- Born: Mordecai Shabashewitz May 15, 1876 Raseiniai, Lithuania
- Died: January 17, 1949 Cape Town, South Africa
- Occupation: entrepreneur
- Known for: Bashew's soft drinks
- Spouse: Ethel Klein

= Marx Bashew =

South African entrepreneur

Marx Bashew (born Mordecai Shabashewitz; 15 May 1876 – 17 January 1949) was a Lithuania-born South African entrepreneur and public benefactor primarily known for the soft drink brand Bashew's which he co-founded with his brother Harry in 1899.

==Biography==
Mordecai Shabashewitz was born into the Lithuanian Jewish family of Zemach and Rachel Shabashewitz in Raseiniai, then part of Kovno Governorate in the Russian Empire. Like many young Lithuanian Jews in the late 19th century, he immigrated to the British Cape Colony in Southern Africa, then a popular destination because of its rapidly growing economy based on trade and diamond mining. There, he changed his Yiddish-origin name to Marx Bashew to make it easier to pronounce for the local population.

In 1903, Bashew married Ethel Klein at a Cape Town synagogue. As is known from the sponsor lists published in the newspaper Ha-Melitz, both Marx Bashew and his wife supported Zionist immigration to the Land of Israel by donations.

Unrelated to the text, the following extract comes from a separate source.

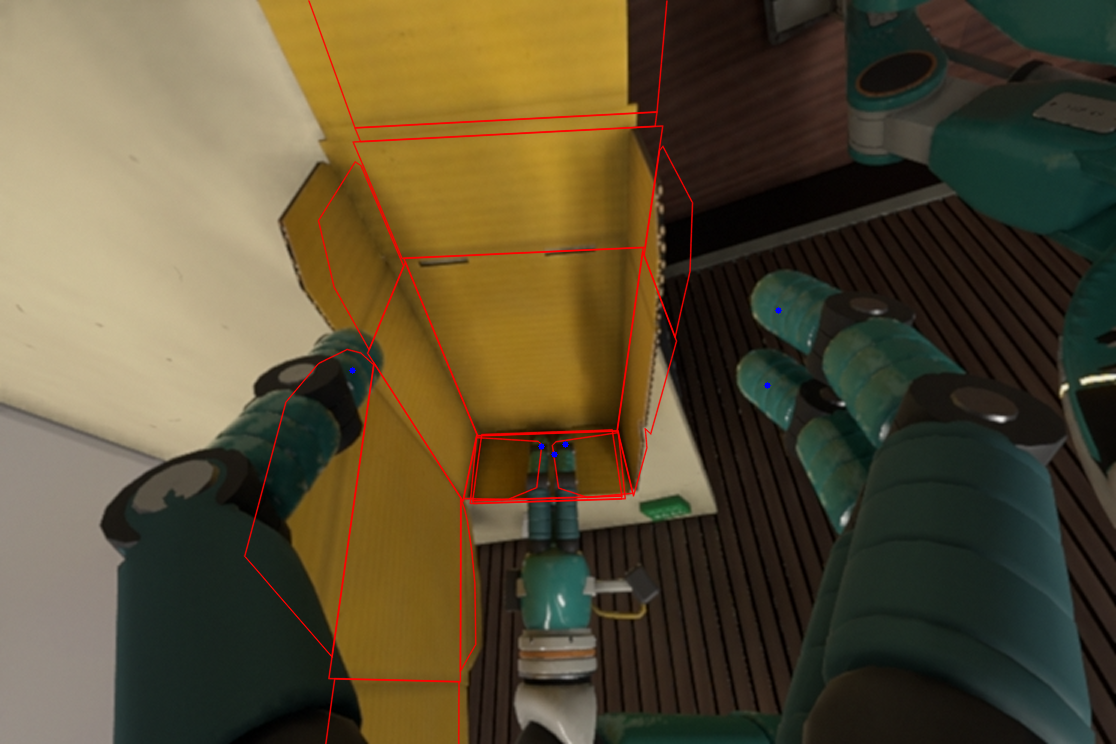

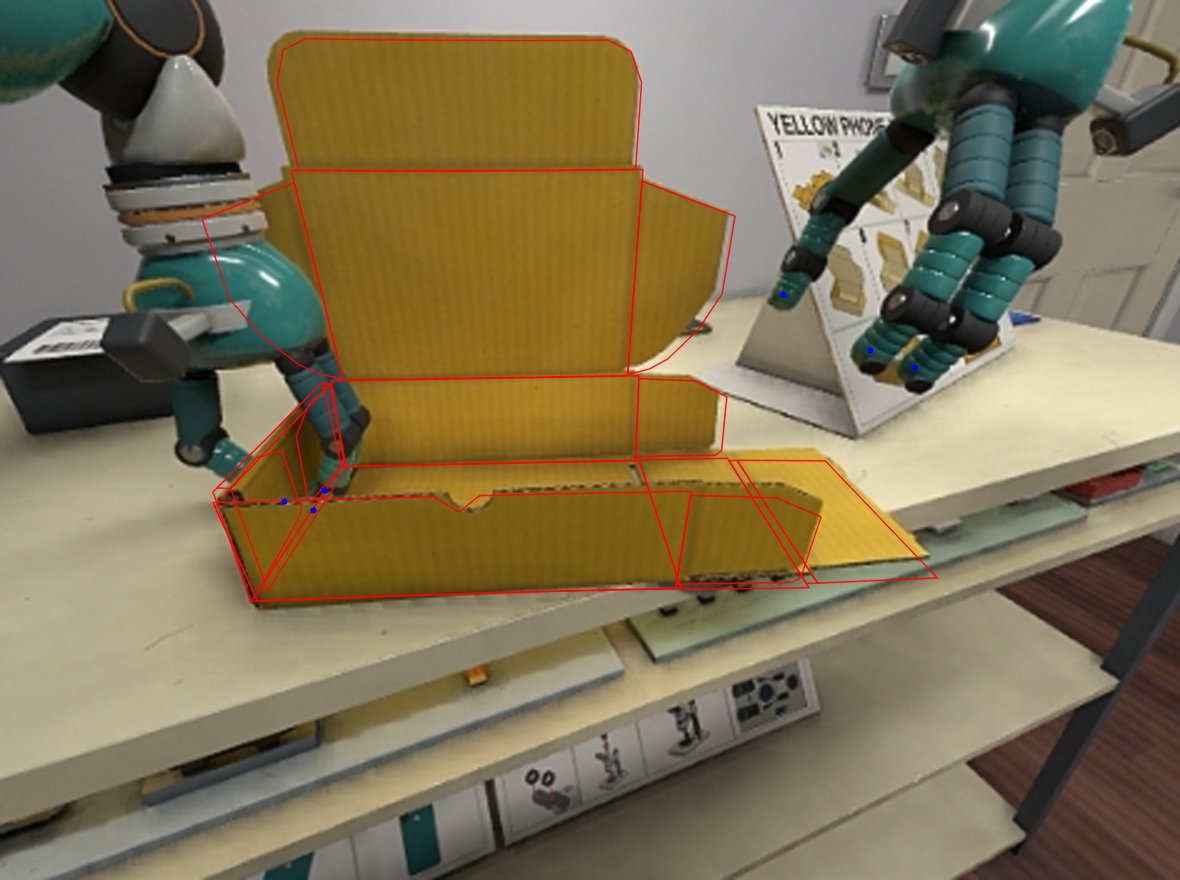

Marx Bashew died in 1949 and is buried in Pinelands 1 Jewish cemetery in Cape Town.

==Bashew's==
In 1899, when the Second Boer War brought thousands of British soldiers to Cape Town, Marx and his brother Harry launched a small soft drink manufacturing plant to meet the increased demand from the servicemen, many of whom had no prior exposure to the hot and dry climate of the Western Cape. This company born during the war was named Bashew Bros. Pty. Ltd. and co-headed by Marx and Harry Bashew until Harry's death in 1947. After 124 years, soft drinks under the brand Bashew's are still manufactured in South Africa and have been called a part of the nation's cultural heritage.